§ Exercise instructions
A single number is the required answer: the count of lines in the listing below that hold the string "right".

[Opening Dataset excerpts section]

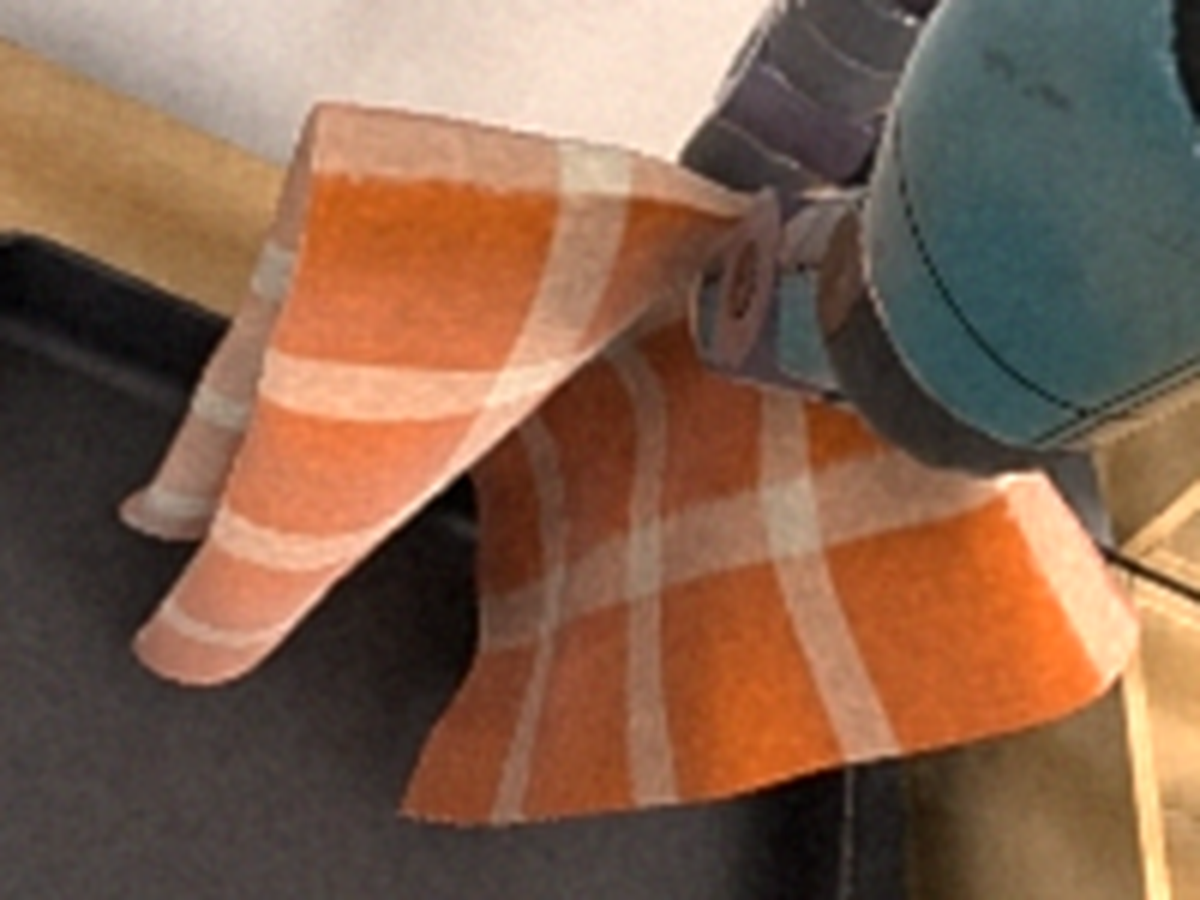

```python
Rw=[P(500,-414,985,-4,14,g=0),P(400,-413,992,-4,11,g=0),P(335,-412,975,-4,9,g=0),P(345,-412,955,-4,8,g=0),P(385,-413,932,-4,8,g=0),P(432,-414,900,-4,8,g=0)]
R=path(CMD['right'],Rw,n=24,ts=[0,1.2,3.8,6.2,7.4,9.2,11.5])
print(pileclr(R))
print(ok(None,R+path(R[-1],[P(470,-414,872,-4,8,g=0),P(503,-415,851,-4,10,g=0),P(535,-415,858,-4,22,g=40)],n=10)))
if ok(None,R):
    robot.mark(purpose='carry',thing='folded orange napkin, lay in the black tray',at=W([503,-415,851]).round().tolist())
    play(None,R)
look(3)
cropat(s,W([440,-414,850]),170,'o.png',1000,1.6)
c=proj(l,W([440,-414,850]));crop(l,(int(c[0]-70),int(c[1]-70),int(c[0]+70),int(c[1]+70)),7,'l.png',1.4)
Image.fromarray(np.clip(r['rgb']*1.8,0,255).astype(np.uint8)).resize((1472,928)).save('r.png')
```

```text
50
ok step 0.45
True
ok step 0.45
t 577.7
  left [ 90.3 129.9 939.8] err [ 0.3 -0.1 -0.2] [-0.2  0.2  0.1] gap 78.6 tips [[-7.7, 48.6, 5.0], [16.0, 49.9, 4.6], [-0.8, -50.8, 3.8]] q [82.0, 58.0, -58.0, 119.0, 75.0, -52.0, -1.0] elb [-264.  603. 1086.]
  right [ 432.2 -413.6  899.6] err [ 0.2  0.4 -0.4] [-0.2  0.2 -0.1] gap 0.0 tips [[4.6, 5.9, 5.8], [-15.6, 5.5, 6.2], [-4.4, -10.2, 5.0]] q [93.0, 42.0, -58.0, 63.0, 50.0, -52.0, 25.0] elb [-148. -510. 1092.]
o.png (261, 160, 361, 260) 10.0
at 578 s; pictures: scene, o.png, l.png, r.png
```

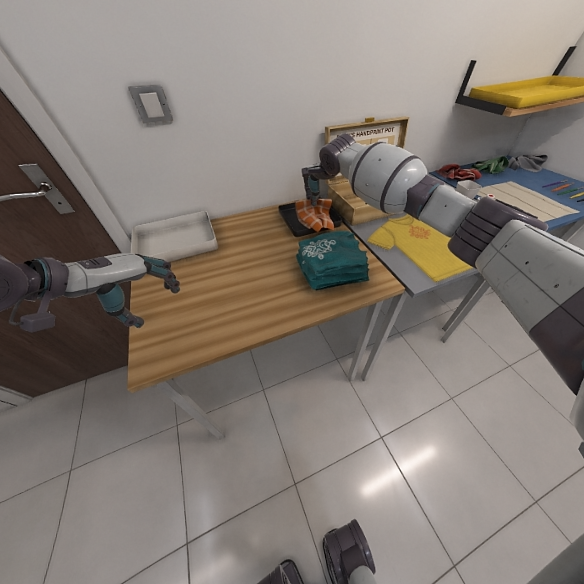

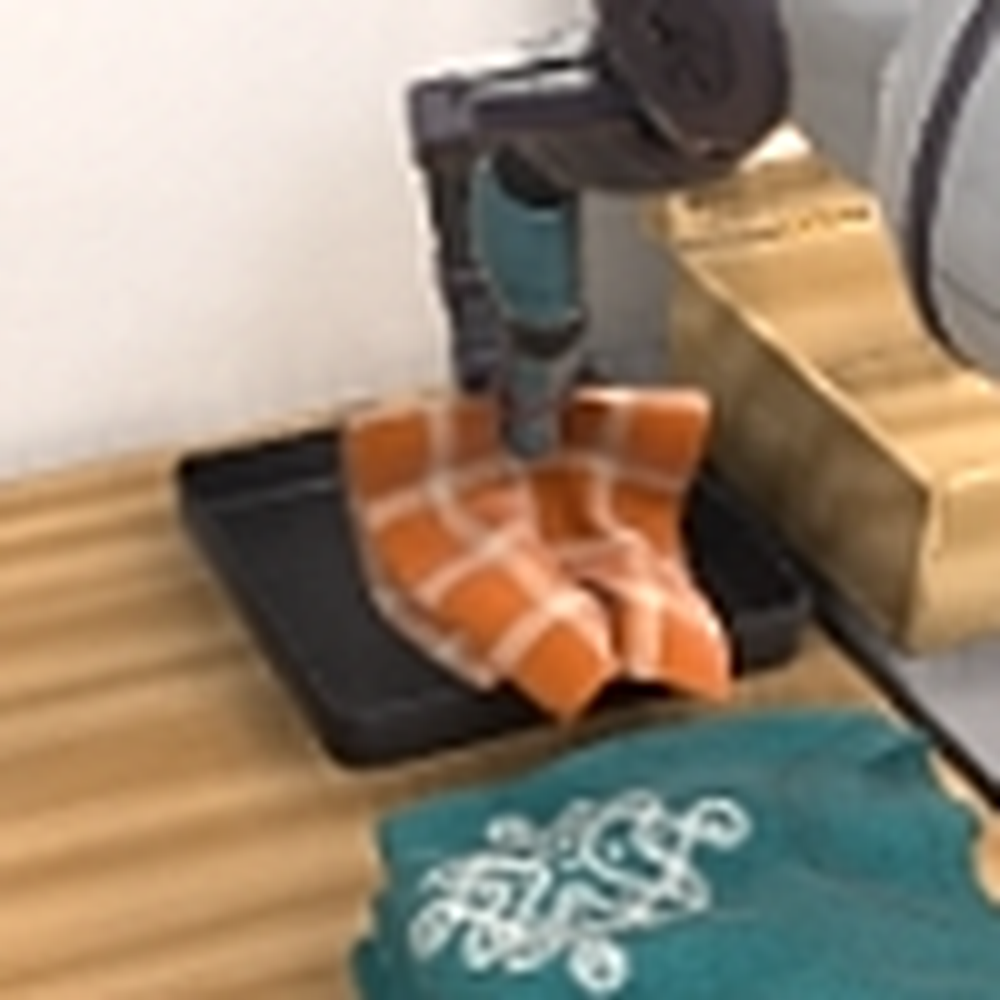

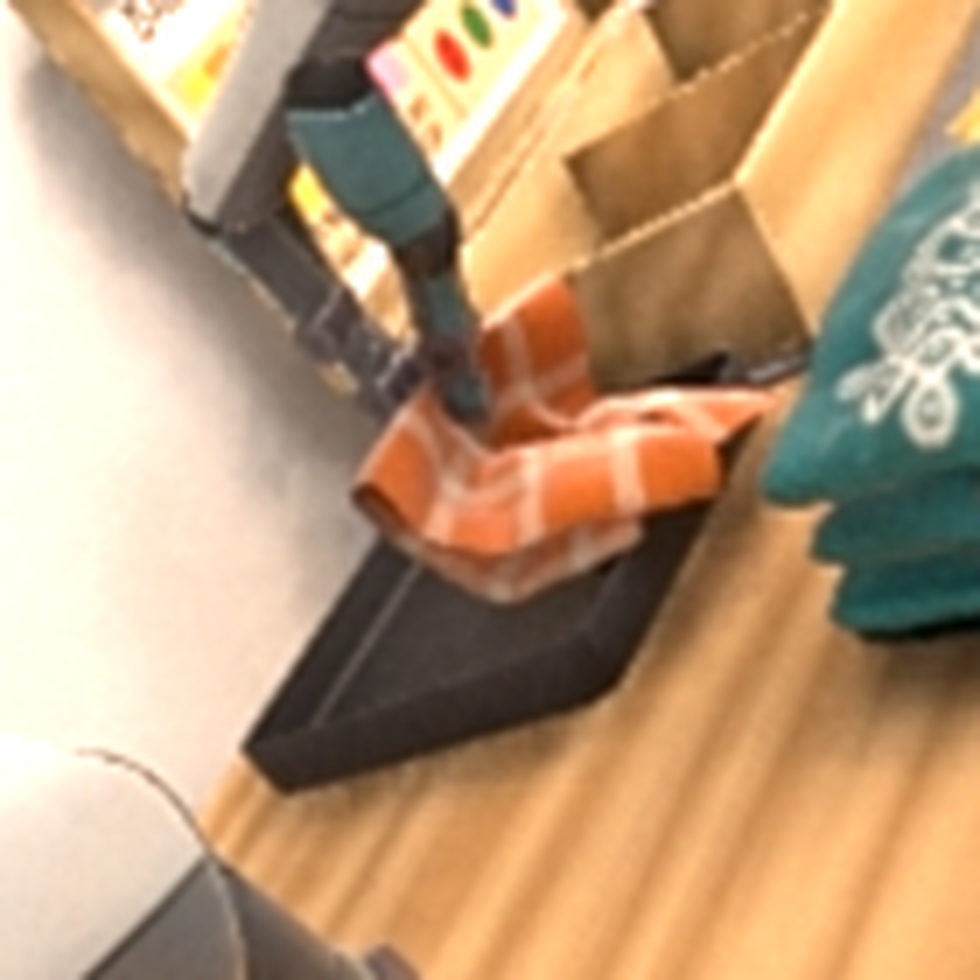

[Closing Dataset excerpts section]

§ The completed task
2